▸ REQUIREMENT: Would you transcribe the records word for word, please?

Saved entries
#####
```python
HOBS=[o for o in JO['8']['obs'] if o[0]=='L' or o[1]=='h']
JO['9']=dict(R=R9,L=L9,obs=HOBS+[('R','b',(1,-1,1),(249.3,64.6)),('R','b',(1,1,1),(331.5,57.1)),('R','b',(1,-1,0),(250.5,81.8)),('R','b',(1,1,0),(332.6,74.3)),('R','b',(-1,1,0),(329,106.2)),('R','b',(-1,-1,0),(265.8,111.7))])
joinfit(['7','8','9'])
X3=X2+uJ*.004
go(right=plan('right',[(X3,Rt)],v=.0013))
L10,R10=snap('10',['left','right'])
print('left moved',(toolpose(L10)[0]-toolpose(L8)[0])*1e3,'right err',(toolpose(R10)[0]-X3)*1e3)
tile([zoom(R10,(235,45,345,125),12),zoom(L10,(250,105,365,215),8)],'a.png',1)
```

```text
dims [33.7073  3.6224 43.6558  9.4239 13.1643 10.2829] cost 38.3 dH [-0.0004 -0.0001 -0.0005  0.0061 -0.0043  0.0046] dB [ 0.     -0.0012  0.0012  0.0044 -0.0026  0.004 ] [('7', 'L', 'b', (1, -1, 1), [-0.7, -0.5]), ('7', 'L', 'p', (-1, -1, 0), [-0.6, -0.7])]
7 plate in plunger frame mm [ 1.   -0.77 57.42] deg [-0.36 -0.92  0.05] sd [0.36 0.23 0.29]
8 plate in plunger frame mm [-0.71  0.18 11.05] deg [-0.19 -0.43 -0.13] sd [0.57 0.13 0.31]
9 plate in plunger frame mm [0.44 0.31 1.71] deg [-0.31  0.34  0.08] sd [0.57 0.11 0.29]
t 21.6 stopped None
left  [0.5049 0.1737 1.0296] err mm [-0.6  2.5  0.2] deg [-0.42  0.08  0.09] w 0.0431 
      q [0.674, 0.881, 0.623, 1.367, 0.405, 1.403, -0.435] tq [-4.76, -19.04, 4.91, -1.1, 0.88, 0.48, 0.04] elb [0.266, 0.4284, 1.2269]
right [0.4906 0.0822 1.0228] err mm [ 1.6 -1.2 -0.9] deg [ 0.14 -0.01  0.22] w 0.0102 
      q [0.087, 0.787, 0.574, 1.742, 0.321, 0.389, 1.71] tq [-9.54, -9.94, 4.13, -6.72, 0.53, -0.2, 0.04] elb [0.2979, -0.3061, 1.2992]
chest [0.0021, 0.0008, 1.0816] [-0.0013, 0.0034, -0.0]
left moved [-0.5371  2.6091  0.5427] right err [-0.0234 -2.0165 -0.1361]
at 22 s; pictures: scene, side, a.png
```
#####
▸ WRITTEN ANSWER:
```python
HOBS=[o for o in JO['8']['obs'] if o[0]=='L' or o[1]=='h']
JO['9']=dict(R=R9,L=L9,obs=HOBS+[('R','b',(1,-1,1),(249.3,64.6)),('R','b',(1,1,1),(331.5,57.1)),('R','b',(1,-1,0),(250.5,81.8)),('R','b',(1,1,0),(332.6,74.3)),('R','b',(-1,1,0),(329,106.2)),('R','b',(-1,-1,0),(265.8,111.7))])
joinfit(['7','8','9'])
X3=X2+uJ*.004
go(right=plan('right',[(X3,Rt)],v=.0013))
L10,R10=snap('10',['left','right'])
print('left moved',(toolpose(L10)[0]-toolpose(L8)[0])*1e3,'right err',(toolpose(R10)[0]-X3)*1e3)
tile([zoom(R10,(235,45,345,125),12),zoom(L10,(250,105,365,215),8)],'a.png',1)
```

```text
dims [33.7073  3.6224 43.6558  9.4239 13.1643 10.2829] cost 38.3 dH [-0.0004 -0.0001 -0.0005  0.0061 -0.0043  0.0046] dB [ 0.     -0.0012  0.0012  0.0044 -0.0026  0.004 ] [('7', 'L', 'b', (1, -1, 1), [-0.7, -0.5]), ('7', 'L', 'p', (-1, -1, 0), [-0.6, -0.7])]
7 plate in plunger frame mm [ 1.   -0.77 57.42] deg [-0.36 -0.92  0.05] sd [0.36 0.23 0.29]
8 plate in plunger frame mm [-0.71  0.18 11.05] deg [-0.19 -0.43 -0.13] sd [0.57 0.13 0.31]
9 plate in plunger frame mm [0.44 0.31 1.71] deg [-0.31  0.34  0.08] sd [0.57 0.11 0.29]
t 21.6 stopped None
left  [0.5049 0.1737 1.0296] err mm [-0.6  2.5  0.2] deg [-0.42  0.08  0.09] w 0.0431 
      q [0.674, 0.881, 0.623, 1.367, 0.405, 1.403, -0.435] tq [-4.76, -19.04, 4.91, -1.1, 0.88, 0.48, 0.04] elb [0.266, 0.4284, 1.2269]
right [0.4906 0.0822 1.0228] err mm [ 1.6 -1.2 -0.9] deg [ 0.14 -0.01  0.22] w 0.0102 
      q [0.087, 0.787, 0.574, 1.742, 0.321, 0.389, 1.71] tq [-9.54, -9.94, 4.13, -6.72, 0.53, -0.2, 0.04] elb [0.2979, -0.3061, 1.2992]
chest [0.0021, 0.0008, 1.0816] [-0.0013, 0.0034, -0.0]
left moved [-0.5371  2.6091  0.5427] right err [-0.0234 -2.0165 -0.1361]
at 22 s; pictures: scene, side, a.png
```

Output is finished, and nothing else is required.